I see that discussion starts to transform into discussion about light bulbs.
Let me explain the situation better.
I am an engineer at Continental Automotive. We are designing and manufacturing a lot of different kind of ECUs including BCMs ( Body Controll Modules which are responsible fo a lot of functions including lights control).
The light bulb is not a trivial load. It may seem like it's nothing easier than turning on and off a light bulb, but if you consider inrush current, temperature and voltage dependency things quickly start to get tricky.
Automotive light bulbs are usually rated for 12V nominal voltage. In case of overvoltage - their lifetime decreases drastically. When the engine is on, the normal voltage on the battery rail is about 13.8-14V (can go up to 18V and all modules must resist for 2 minutes at 25V).
Due to the fact that we are not allowed to overload the light bulbs, we are continuously monitoring the supply voltage and adjust the pwm drive to get the effective voltage down to 12V. This mean that at normal supply voltage we will always get about 85% duty cycle on the bulb.
The majority of the tests are done using original loads ( real light bulbs ) but there is a set of tests which can't be done with them.
The tricky tests are open load detection threshold and overload threshold. This are two software configurable limits individual for every output.

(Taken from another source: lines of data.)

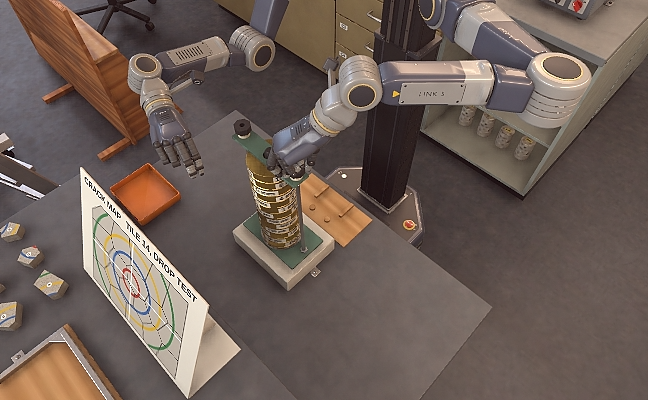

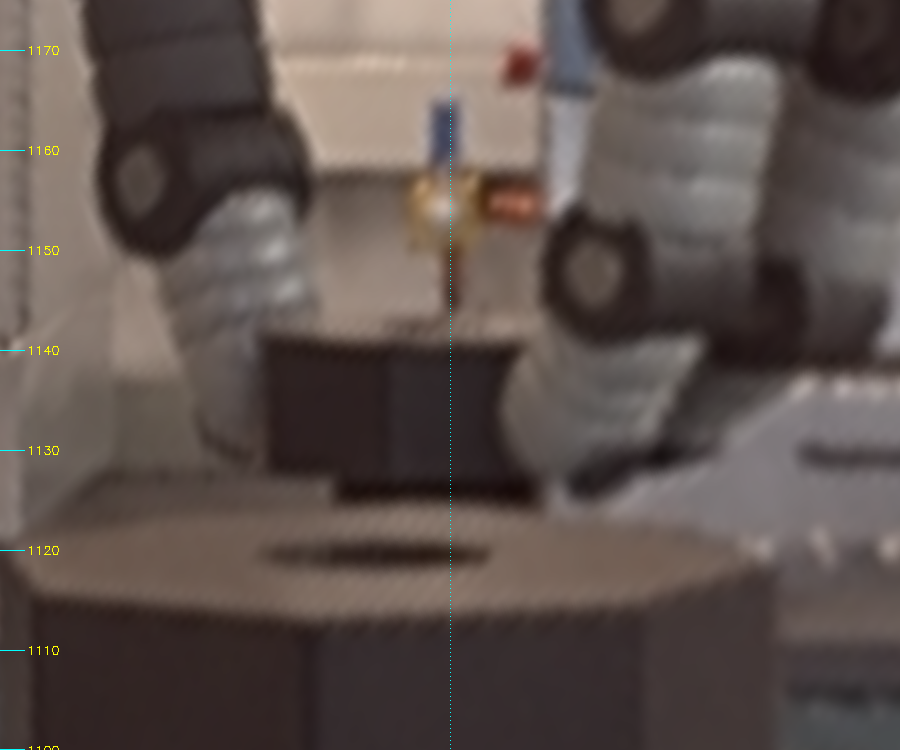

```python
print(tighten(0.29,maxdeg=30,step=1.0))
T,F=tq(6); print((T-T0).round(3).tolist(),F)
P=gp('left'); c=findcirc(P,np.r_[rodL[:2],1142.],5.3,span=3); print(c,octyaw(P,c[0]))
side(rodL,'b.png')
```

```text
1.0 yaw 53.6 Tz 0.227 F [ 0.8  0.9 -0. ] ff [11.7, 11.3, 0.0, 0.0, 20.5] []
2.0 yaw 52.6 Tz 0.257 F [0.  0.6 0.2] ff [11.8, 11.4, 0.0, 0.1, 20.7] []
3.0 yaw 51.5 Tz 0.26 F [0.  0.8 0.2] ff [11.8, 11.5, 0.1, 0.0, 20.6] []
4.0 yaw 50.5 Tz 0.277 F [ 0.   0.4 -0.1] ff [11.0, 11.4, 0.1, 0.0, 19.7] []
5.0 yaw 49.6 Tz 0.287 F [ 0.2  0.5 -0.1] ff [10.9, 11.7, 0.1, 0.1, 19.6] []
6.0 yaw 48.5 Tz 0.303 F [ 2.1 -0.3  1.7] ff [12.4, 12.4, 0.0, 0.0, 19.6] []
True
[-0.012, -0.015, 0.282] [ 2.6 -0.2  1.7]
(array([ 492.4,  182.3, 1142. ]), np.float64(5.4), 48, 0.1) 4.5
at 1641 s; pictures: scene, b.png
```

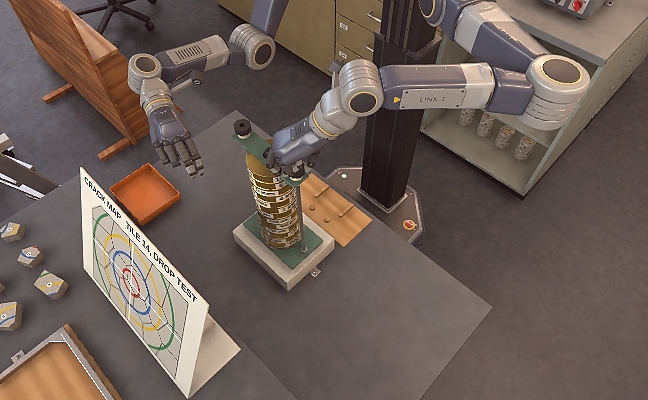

Open load threshold is the current under which we consider the bulb to be interrupted or missing ( it's not zero because you always have some dirt resistance, offsets, noise and so on. Also often one output can controll 2 light bulbs and we must detect that one of them is burned)
Overload is also a software threshold. Basically it's a short circuit protection but it kicks in much soonet than hardware SC protection from drivers.
The ability of precisely measuring low and high currents as well as being able to configure all thresholds are very important for customers.
This is why we must check that during development phases.
The eload should not reproduce the light bulb current profile but must tollerate PWM.
The solution with LC filter is not practical (especially at high supply voltages). In order to have reasonably low ripple current we would have to use inductors over 1H with saturation currents over 5A. Also this solution may cause the ECU to detect open load at turn on of the output because it expects the certain current within a certaion period of time. Inductor will slowdown the current rise time.
You can imagine that we can't adjust the current of the real load to be right at the limits therefore we use an eload for that.
Until now we did these measurements using a separate power supply and a diode to keep the eload in it's linear region but that may trigger another errors in the ECU which slows down the testing process.
The bottleneck is not in the bandwidth of current eloads but in saturation recovery time.
We can't build our own measurement equipment because later we'll get in trouble with our quality mannagers and we'll have to prove that our test jigs are according to standards.
For sure there are shortcuts to evercome these problems ( this is not the first project which we have done ) but I was hoping that there is an eload which can overcome these problems.
Thank you for your answers. Until now the Eload with CC+CV mode looks the most suitable choice but I'll have to investigate that tomorrow more in depth.